Поэтому российские либералы горячо аплодировали расстрелу парламента собственной страны, требовали убийств защитников конституции, но активно поддерживают ультраправый переворот в Киеве. Они верят , что пули с дубинками боевиков «Правого сектора», введённых переворотчиками в структуру МВД, предназначены для простых харьковчан, дончан, луганчан, а к ним не относятся – мол, сумеют и здесь наладить симбиоз с ультраправыми, который сложился на Майдане и уже господствует по всей Восточной Европе.

[4] Здесь и далее цитируется другая статья того же сборника: Дмитрий Фурман, Киммо Каариайнен, Вячеслав Карпов «Религиозность в России в 90-е гг. XX — начале XXI в» (Ibid., c.6-87).

[5] Показательно, что гг.либералы, по идее должные быть защитниками свободы совести, т.е. права исповедовать любую религию или не исповедовать никакой, также как вести атеистическую пропаганду, спросили именно «религиозные группы», а не «идейные течения» (почему выпадают агностики и атеисты). В мире их мечты свободомыслия не предполагается – только возможность выбора веры, как товара в супермаркете.

[6] Поэтому быть сегодня против войны – это быть против властей в Киеве, уже вовсю воюющих с народом, который они страстно хотят заполучить в качестве подданных. Ну и их западных кураторов.

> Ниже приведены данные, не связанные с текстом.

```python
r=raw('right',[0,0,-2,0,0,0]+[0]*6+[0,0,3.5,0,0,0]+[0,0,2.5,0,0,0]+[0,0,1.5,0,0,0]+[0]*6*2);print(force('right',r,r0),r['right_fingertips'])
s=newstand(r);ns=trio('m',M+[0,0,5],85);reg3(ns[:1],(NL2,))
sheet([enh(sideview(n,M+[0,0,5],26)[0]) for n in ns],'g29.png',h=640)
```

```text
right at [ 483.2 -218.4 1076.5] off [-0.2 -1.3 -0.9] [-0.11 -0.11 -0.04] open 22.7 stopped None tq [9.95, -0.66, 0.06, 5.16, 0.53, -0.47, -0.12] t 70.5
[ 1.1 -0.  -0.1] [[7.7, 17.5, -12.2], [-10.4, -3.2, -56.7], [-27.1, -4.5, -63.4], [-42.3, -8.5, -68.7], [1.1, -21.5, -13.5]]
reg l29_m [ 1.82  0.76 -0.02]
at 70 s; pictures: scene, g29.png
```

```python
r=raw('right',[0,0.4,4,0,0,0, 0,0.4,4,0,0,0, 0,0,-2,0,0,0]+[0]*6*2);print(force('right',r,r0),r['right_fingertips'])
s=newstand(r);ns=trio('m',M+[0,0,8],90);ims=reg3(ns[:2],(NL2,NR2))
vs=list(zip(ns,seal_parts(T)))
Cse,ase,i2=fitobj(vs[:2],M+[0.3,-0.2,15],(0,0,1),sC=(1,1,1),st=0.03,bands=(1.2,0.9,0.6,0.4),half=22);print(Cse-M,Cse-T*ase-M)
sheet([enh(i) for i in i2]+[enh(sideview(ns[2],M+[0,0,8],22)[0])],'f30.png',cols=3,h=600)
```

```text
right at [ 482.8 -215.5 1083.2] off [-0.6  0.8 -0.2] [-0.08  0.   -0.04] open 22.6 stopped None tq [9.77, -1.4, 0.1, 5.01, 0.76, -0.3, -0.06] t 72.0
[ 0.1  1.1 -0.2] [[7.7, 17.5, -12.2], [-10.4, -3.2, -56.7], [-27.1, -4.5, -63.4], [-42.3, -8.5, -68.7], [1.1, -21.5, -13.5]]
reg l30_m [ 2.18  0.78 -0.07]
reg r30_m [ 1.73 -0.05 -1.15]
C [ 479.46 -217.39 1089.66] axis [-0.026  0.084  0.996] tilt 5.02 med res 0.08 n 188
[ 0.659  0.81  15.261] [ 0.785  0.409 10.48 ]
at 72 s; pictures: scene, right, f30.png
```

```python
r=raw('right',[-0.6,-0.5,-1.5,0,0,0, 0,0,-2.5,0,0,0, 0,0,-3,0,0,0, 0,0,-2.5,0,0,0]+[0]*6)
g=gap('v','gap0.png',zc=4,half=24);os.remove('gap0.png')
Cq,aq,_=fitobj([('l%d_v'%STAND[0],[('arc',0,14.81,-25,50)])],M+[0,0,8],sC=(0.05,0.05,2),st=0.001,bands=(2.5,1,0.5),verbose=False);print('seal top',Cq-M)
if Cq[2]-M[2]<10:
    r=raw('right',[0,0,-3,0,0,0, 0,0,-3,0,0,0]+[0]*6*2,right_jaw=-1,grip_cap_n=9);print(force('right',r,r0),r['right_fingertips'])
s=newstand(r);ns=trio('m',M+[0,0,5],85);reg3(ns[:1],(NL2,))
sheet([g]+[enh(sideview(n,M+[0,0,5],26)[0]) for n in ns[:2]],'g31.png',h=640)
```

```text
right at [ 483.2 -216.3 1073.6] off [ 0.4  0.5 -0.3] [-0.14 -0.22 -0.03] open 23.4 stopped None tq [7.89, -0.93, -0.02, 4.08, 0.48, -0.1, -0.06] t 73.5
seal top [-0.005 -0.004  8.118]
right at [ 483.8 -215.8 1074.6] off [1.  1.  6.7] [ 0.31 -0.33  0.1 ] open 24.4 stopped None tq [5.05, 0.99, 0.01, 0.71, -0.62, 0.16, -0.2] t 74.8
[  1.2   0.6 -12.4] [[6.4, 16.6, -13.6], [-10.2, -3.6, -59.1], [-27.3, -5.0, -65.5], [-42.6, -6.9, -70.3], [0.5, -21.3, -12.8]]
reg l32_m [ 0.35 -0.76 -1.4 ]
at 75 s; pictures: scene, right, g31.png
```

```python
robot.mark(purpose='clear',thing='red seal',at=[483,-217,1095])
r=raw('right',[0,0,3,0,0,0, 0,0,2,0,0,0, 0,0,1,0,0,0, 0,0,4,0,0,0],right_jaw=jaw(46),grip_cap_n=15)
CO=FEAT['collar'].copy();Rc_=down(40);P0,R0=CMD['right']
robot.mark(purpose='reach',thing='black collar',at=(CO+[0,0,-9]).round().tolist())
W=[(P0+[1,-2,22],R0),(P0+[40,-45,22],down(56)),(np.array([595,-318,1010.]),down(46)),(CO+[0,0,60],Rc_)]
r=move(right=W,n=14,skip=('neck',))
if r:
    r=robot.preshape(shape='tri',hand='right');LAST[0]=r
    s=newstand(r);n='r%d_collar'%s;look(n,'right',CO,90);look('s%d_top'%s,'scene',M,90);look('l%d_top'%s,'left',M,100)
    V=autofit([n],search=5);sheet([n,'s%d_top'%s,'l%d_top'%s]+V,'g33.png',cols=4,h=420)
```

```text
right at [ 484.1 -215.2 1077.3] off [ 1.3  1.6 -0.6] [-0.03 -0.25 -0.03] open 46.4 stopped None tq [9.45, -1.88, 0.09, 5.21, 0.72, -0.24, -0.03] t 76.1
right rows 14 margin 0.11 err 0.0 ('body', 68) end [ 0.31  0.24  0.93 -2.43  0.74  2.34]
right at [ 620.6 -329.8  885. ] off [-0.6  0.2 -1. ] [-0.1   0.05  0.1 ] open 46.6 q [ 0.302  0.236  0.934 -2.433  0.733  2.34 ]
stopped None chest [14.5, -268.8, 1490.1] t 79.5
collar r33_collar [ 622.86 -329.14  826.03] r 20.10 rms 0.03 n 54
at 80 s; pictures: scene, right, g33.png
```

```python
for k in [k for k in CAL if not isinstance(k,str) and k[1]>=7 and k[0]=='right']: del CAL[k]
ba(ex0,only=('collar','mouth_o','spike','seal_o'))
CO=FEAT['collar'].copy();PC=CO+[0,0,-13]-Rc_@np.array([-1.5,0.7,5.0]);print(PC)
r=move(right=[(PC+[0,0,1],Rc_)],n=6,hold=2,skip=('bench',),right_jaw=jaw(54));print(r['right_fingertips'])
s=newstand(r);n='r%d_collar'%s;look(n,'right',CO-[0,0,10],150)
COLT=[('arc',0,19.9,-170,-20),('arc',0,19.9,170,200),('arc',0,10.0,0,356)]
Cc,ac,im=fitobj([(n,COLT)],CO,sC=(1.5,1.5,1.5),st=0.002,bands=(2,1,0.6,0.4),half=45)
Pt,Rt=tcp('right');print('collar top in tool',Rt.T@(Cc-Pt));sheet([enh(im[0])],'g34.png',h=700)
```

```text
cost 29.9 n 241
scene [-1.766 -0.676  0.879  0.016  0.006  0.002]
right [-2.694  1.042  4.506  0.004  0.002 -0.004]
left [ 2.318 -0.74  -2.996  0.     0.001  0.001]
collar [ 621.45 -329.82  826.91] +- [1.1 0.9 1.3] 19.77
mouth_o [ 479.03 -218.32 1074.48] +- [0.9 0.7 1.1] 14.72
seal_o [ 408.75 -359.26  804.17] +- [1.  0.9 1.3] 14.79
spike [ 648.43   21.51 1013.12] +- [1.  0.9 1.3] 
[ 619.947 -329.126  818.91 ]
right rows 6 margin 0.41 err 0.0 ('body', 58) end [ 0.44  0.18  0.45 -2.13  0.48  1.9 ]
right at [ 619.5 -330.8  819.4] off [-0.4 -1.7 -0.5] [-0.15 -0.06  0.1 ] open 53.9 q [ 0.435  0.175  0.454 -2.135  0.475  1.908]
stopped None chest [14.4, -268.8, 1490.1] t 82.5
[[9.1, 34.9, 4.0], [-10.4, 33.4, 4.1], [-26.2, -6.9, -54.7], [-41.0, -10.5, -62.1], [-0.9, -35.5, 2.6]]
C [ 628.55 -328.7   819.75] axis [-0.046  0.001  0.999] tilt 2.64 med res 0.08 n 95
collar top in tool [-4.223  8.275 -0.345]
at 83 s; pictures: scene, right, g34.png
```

[7] См. Рэкет по-бандеровски; Новости демократии; стоп гоп-стопу!; ещё более свежие новости демократии; Новые хозяева; Анатомия узурпации: почему у власти в Украине обязательно останутся те же лица; Украину накрывает криминальный хаос; и т.д.

[8] Не случайно сейчас тем украинским левым, кто сохранил верность своим идеям, но одновременно желающим «быть с народом» (или не готовым переть против рожна, как боротьбисты), приходится признавать гегемонию ультраправых в «народе», и одновременно отбиваться от откровенной клеветы на тему «антиукраинской пропаганды». Часто, что хуже всего, со стороны своих вовремя перековавшихся товарищей. Неслучайно свою, вполне общедемократическую программу ( пп.1-5), они адресуют европейским парламентам и народам «старой Европы», не майдановцам. Те, вследствие правой гегемонии, могут и не понять.

Мариупольские рабочие поняли бы, но, боюсь, не примут из-под бандеровского знамени. Из-под власовского же – не предложат, остаётся красное.